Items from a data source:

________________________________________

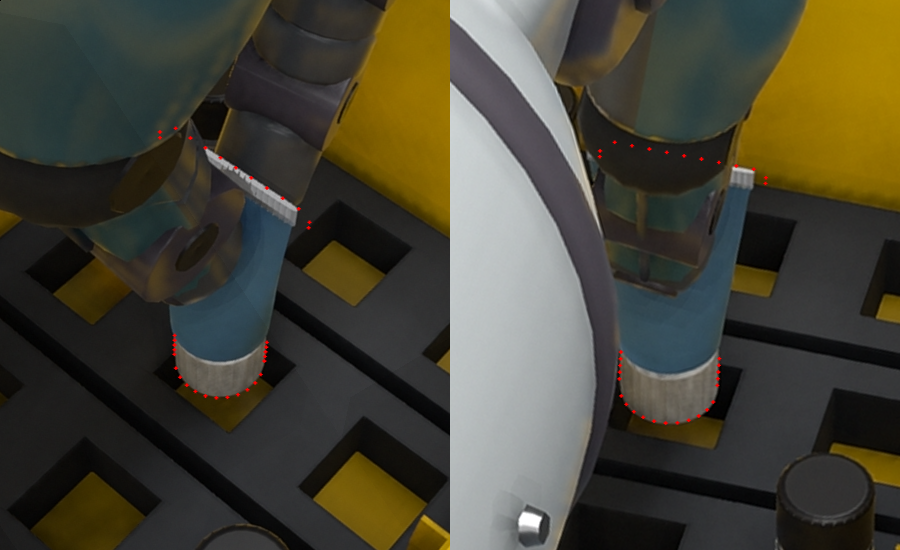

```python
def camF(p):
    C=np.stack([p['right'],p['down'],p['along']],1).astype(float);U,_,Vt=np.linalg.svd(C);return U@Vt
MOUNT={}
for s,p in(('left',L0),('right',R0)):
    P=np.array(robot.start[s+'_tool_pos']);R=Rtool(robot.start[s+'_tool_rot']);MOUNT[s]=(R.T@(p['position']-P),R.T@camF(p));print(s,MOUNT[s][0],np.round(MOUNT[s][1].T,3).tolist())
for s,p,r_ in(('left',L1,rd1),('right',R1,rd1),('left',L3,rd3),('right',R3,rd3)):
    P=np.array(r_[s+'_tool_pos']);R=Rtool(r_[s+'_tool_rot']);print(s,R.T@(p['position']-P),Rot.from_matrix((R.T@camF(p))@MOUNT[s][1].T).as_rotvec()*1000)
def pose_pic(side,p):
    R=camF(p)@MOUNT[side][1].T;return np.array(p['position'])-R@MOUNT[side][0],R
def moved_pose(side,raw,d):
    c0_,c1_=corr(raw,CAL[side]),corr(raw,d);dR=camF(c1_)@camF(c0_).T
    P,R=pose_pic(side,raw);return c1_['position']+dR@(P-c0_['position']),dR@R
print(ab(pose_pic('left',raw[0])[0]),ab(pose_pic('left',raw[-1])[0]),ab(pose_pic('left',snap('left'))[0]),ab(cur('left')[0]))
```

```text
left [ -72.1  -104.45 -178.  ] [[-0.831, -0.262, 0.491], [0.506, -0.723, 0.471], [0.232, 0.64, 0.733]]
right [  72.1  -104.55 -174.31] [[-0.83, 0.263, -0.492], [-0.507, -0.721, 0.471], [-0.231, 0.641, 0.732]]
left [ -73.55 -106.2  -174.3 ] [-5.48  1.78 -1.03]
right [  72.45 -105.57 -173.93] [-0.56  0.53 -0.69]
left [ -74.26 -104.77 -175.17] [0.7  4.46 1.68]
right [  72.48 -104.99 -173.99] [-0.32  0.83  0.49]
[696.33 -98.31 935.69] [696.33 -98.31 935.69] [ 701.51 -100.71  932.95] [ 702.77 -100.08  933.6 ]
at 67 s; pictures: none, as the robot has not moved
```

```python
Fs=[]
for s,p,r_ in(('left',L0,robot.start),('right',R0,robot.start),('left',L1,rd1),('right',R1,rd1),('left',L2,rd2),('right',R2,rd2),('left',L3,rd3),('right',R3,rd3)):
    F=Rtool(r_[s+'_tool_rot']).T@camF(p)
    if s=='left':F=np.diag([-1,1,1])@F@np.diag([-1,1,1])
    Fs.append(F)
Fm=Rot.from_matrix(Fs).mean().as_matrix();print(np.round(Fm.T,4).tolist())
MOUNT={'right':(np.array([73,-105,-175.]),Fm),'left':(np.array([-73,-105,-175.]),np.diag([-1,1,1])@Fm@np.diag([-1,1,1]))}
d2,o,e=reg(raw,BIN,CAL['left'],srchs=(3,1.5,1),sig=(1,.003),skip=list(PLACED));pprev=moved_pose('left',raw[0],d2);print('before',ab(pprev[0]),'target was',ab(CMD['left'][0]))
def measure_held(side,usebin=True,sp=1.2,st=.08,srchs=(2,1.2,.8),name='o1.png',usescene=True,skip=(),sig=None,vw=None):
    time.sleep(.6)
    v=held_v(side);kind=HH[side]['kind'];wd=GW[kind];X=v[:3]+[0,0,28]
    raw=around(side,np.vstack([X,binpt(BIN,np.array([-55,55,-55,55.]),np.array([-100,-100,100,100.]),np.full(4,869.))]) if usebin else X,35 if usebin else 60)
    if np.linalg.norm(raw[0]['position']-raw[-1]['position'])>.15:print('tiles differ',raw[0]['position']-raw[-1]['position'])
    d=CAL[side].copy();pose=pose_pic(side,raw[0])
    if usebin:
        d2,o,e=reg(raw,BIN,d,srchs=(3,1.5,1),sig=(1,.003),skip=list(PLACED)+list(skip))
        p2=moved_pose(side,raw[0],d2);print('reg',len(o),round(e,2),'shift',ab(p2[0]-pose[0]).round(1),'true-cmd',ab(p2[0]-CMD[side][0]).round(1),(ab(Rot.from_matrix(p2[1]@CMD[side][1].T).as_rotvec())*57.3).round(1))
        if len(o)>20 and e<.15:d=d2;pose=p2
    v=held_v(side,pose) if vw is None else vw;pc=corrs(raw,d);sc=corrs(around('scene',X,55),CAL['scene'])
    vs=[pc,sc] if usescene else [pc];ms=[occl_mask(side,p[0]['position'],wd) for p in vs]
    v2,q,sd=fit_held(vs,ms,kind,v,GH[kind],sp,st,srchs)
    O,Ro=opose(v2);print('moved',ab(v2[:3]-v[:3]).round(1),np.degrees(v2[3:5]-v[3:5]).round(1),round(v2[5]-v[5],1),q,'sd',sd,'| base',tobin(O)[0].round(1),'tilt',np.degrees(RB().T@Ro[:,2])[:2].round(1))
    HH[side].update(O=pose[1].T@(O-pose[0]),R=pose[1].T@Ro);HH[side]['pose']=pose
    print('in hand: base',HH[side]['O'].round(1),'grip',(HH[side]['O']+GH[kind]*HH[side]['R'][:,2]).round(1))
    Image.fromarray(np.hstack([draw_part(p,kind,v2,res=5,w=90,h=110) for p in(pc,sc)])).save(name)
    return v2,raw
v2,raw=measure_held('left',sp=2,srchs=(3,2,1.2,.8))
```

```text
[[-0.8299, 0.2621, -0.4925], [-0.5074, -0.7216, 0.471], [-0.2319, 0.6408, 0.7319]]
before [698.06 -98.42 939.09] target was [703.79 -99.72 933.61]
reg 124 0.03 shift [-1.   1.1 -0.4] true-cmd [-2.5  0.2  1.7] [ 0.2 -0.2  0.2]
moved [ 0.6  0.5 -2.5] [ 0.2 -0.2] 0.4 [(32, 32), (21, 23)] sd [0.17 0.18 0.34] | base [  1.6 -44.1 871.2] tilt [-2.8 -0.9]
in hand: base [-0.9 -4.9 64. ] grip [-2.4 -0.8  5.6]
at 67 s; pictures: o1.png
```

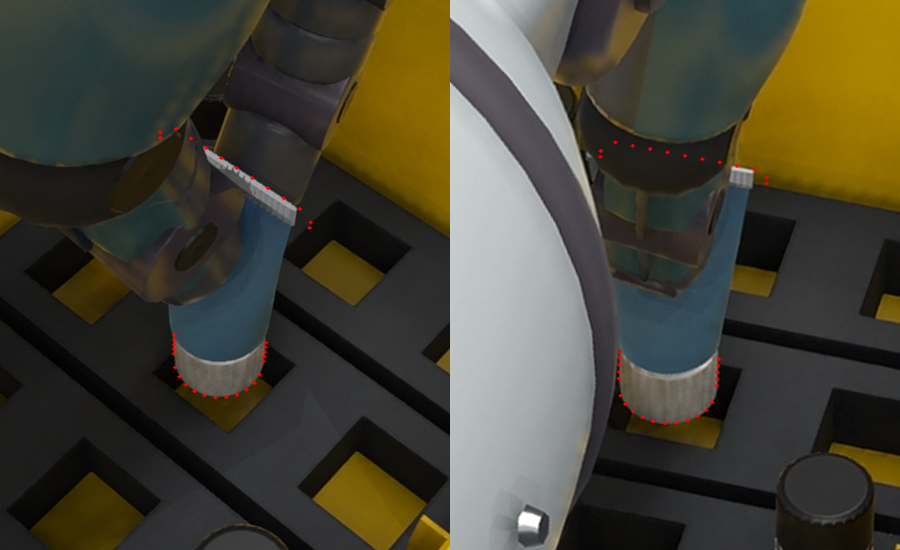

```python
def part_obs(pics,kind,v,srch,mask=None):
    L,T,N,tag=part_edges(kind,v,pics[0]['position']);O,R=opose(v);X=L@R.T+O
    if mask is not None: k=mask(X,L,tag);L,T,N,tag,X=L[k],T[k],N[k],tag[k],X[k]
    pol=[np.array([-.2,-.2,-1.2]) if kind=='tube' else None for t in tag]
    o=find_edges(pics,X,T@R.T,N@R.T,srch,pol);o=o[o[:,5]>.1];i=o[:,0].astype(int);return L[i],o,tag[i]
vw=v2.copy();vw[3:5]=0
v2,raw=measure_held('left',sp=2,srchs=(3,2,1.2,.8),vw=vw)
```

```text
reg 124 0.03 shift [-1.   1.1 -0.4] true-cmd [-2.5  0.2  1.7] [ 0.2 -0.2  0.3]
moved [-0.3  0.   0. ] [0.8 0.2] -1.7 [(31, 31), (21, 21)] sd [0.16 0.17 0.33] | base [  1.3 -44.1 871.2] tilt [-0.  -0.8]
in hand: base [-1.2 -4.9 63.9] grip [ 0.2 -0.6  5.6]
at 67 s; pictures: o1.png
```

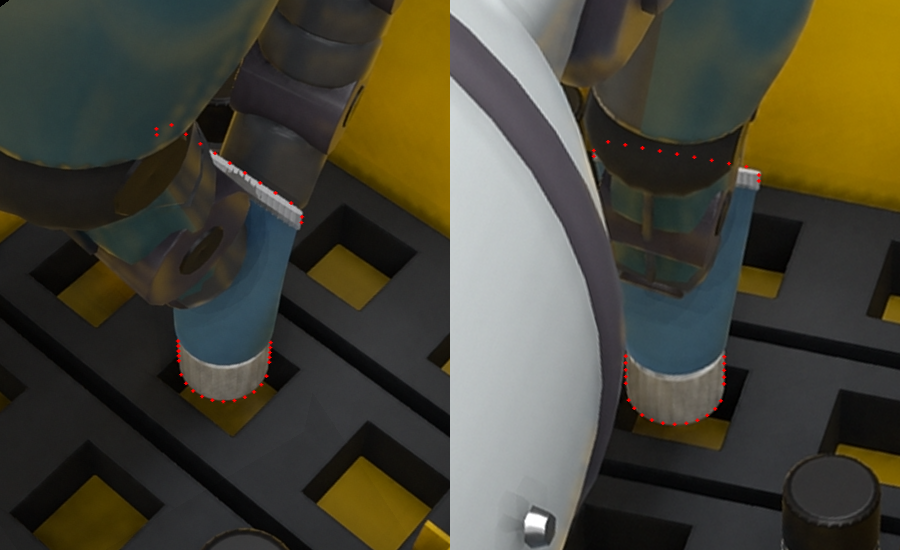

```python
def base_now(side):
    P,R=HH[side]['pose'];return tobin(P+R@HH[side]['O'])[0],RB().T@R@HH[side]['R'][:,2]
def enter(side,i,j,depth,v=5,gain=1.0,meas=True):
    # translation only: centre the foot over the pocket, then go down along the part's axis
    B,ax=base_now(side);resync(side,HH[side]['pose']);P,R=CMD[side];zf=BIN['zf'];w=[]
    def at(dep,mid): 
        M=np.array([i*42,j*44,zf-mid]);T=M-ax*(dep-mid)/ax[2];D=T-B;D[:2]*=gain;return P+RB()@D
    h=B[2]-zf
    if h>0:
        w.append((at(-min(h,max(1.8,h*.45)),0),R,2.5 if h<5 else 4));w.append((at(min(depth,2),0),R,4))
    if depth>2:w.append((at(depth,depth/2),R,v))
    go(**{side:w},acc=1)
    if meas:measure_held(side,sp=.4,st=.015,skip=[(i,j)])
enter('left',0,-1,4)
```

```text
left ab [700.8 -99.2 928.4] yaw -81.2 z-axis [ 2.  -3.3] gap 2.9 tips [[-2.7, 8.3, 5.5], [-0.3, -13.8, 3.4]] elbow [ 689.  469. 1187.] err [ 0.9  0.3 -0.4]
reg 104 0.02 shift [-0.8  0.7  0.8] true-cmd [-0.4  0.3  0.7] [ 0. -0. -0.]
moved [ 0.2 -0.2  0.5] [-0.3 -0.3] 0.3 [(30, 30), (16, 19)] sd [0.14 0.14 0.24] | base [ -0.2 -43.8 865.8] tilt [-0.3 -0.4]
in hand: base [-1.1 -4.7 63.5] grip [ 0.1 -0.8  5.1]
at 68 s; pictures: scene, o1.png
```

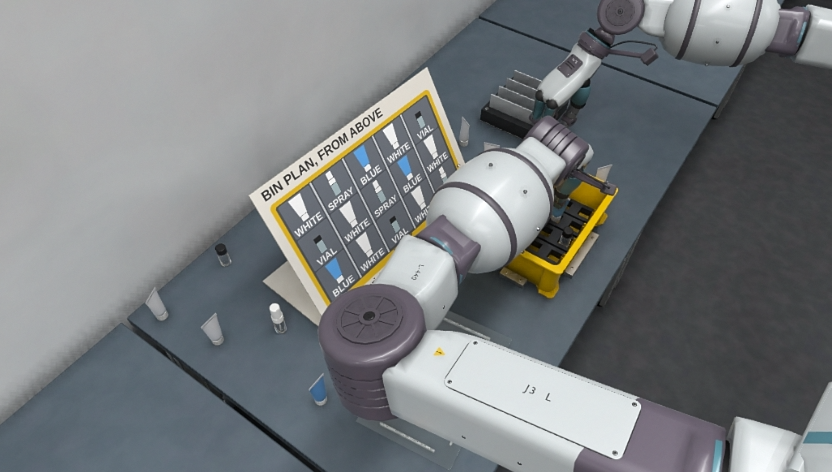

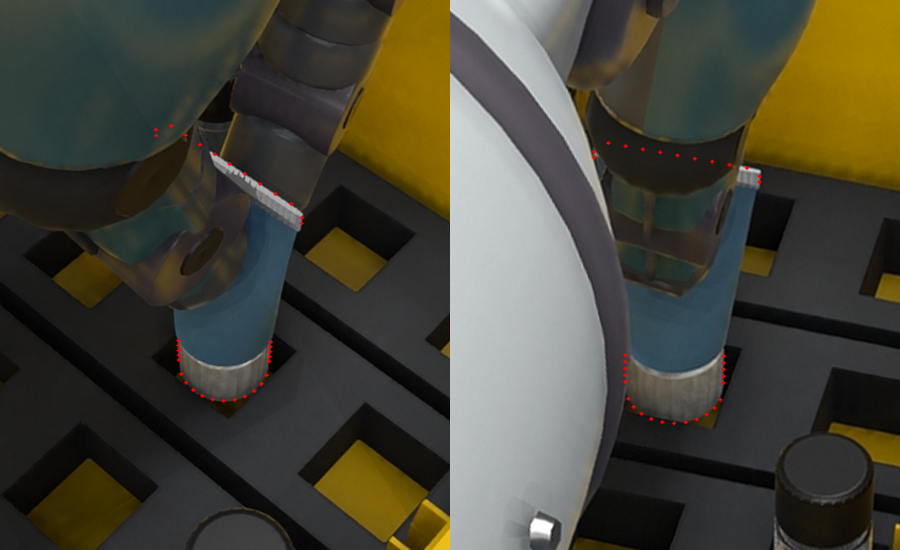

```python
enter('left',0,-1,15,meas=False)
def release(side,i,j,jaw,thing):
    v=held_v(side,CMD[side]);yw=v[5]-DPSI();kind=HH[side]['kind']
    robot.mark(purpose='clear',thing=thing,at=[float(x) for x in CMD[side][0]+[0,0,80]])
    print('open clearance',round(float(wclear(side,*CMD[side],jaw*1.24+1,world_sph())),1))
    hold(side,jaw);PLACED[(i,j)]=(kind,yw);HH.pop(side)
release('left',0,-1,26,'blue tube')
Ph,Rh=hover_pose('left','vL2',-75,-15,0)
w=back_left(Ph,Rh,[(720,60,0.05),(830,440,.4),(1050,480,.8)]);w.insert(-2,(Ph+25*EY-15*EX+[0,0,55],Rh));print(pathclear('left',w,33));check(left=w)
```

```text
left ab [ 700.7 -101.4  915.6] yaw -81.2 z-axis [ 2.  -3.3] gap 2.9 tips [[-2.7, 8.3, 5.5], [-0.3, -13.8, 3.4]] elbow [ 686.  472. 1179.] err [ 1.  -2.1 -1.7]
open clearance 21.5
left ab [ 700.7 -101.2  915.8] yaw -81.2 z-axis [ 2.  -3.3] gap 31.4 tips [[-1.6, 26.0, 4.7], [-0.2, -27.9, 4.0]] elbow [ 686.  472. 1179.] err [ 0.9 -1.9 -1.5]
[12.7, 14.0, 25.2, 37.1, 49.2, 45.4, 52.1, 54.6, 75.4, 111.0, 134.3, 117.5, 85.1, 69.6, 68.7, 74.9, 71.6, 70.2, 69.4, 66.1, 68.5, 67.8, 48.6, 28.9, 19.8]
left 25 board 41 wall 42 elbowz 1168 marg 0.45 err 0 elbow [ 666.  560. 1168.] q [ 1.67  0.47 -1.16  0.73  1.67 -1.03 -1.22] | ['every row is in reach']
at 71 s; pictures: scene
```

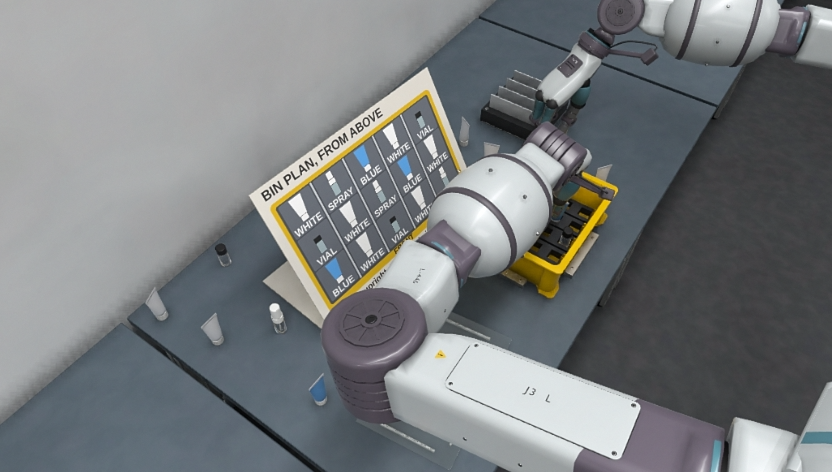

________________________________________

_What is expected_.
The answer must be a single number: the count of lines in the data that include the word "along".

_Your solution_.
2